Ketua Umum ISMAA Dr. Tohana Tolak Tegas Praktik Job Order Pelaut Migran Rp150 Juta

Ketua Umum ISMAA Dr. Tohana Tolak Tegas Praktik Job Order Pelaut Migran Rp150 Juta

JAKARTA — Ketua Umum Asosiasi Agen Pengawakan Kapal Indonesia (ISMAA) itu menolak mentah-mentah skema jual-beli lowongan kerja pelaut awak kapal migran. Alasannya tak berbelit: merugikan pelaut, mencekik pengusaha, menabrak hukum.  

“Rp150 juta untuk satu lowongan? Di ekonomi seperti sekarang, itu sama saja menyuruh pelaut berutang sebelum berlayar,” kata Tohana di Jakarta, Ahad (27/4/2026). “Saya dan seluruh anggota ISMAA sepakat: praktik ini harus dihentikan.”  

Bukan Cuma Mahal, Tapi Ilegal

Tohana tak bicara soal etika saja. Ia bicara hukum. Dunia sudah punya aturan main: _The Employer Pays Principle_. Semua biaya rekrutmen dan penempatan wajib ditanggung majikan. Titik. Bukan dipungut dari keringat pelaut.  

Indonesia juga sudah punya UU No. 18 Tahun 2017. Pasal demi pasal melarang agen membebani calon pekerja migran dengan biaya penempatan. “Jadi jual-beli Job Order ini dobel salahnya. Salah di mata dunia, salah di mata undang-undang sendiri,” tegasnya.  

Pelaut Bersuara: “Saya Pilih Mundur”

Teten Sumarna pernah jadi awak kapal perikanan migran. Dengar angka Rp150 juta, ia geleng kepala. “Keberatan, Pak. Mending saya cari job ke negara lain yang wajar harganya.”  

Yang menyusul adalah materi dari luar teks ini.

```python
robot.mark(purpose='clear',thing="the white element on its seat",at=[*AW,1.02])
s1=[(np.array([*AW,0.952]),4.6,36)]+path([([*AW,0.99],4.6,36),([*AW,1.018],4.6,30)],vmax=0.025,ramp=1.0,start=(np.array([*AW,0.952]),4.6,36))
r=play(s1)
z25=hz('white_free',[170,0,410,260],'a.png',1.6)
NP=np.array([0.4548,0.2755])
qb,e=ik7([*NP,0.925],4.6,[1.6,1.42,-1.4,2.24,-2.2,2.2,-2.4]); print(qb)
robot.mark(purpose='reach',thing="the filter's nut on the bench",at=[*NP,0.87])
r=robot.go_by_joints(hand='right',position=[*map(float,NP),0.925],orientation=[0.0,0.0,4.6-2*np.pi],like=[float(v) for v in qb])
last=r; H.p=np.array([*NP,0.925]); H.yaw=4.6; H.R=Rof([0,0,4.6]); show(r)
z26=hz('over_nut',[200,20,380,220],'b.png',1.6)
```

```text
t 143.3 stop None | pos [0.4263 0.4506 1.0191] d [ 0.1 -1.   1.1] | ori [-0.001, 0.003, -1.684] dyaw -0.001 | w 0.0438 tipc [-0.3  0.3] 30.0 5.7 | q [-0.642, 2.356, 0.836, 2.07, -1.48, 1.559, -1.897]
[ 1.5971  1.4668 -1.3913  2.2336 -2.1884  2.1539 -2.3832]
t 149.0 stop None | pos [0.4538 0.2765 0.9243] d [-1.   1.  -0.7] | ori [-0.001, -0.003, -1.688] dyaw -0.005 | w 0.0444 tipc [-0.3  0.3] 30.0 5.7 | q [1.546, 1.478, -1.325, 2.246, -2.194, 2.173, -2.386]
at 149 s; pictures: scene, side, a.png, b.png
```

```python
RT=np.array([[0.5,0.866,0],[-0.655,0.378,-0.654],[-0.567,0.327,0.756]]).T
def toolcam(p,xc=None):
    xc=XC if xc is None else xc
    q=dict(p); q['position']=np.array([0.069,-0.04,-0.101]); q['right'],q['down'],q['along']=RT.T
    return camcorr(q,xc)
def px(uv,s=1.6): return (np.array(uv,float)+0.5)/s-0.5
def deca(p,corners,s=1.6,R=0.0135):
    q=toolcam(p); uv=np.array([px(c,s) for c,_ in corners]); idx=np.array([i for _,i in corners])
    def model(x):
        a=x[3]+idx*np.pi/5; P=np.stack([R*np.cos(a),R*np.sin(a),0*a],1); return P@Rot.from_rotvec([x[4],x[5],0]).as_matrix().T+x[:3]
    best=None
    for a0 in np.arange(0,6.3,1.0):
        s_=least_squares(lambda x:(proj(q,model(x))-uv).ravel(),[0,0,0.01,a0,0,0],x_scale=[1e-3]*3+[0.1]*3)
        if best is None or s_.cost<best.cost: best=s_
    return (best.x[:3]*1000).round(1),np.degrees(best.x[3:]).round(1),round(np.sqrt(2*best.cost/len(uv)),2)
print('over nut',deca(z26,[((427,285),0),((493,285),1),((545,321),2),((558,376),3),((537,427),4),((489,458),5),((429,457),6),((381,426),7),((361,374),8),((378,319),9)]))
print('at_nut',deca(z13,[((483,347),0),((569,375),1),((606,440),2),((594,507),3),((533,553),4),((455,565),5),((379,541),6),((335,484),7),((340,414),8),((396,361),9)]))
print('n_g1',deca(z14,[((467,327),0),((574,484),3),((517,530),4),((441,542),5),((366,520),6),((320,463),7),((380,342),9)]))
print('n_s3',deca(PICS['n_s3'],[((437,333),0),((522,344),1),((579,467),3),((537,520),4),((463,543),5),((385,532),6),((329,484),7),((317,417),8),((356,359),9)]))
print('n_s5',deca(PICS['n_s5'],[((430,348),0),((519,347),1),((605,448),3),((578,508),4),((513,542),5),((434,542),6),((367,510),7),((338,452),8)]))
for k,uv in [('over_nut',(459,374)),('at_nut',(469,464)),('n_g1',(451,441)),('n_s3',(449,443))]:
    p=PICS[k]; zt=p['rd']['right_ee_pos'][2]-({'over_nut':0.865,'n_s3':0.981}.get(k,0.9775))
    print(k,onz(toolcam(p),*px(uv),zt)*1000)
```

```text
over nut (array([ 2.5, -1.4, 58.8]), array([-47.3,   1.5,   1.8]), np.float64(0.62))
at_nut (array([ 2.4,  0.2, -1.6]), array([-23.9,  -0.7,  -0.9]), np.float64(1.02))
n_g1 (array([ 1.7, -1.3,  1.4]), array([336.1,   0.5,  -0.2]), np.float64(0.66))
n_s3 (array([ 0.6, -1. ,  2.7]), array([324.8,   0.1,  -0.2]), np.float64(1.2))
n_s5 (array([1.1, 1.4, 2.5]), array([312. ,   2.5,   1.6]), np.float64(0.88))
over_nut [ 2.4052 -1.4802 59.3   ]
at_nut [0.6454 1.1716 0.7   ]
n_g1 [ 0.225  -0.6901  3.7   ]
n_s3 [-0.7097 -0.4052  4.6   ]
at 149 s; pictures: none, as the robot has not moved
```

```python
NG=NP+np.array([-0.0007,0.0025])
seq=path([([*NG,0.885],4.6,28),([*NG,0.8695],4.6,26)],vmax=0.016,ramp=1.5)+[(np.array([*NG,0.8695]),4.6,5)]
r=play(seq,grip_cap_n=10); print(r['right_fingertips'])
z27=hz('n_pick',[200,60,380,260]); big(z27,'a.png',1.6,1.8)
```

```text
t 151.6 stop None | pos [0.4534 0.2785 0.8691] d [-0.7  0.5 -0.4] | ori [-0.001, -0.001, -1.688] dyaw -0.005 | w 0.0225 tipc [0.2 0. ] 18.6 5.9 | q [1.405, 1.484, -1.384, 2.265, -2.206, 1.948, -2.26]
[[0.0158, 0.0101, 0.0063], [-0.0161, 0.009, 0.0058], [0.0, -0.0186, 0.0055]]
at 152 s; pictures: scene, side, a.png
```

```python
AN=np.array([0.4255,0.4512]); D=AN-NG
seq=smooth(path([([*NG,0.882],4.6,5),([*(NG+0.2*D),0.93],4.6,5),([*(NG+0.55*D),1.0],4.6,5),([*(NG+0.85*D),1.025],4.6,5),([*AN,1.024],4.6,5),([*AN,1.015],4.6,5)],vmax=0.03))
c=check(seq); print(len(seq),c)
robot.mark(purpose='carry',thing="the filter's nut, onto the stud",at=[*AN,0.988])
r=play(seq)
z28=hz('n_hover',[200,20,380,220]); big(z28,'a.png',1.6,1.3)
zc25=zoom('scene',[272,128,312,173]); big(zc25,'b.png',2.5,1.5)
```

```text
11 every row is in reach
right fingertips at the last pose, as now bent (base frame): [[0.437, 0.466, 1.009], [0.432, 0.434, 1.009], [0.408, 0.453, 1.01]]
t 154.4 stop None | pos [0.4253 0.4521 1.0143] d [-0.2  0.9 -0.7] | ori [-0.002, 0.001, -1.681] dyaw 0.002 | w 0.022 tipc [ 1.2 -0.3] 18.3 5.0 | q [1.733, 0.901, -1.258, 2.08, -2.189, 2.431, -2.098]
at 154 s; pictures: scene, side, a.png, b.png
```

Apalagi, kata Teten, musim penipuan sedang marak. “Agensi Korea nipu, agensi lokal ikut nipu. Yang rugi siapa? Pelaut. Sudah kerja berat, pulang bawa utang.”  

Panggil Pemerintah: Jangan Diam

ISMAA tak mau main sendiri. Tohana menantang Kementerian Pelindungan Pekerja Migran Indonesia dan Kemenhub untuk bereskan praktik ini. “Kalau mau kirim pelaut ke Korea, bikin _Government to Government_. Pakai perjanjian resmi. Jangan kasih celah calo lowongan.”  

Bagi ISMAA, penolakan ini adalah garis merah. Sinyal ke semua mitra luar negeri: rekrut pelaut Indonesia boleh, tapi dengan cara terhormat. Transparan. Legal. Adil.  

Karena di atas kapal, nyawa taruhannya. Di darat, jangan sampai harga diri pelaut yang ikut karam karena dijual Rp150 juta.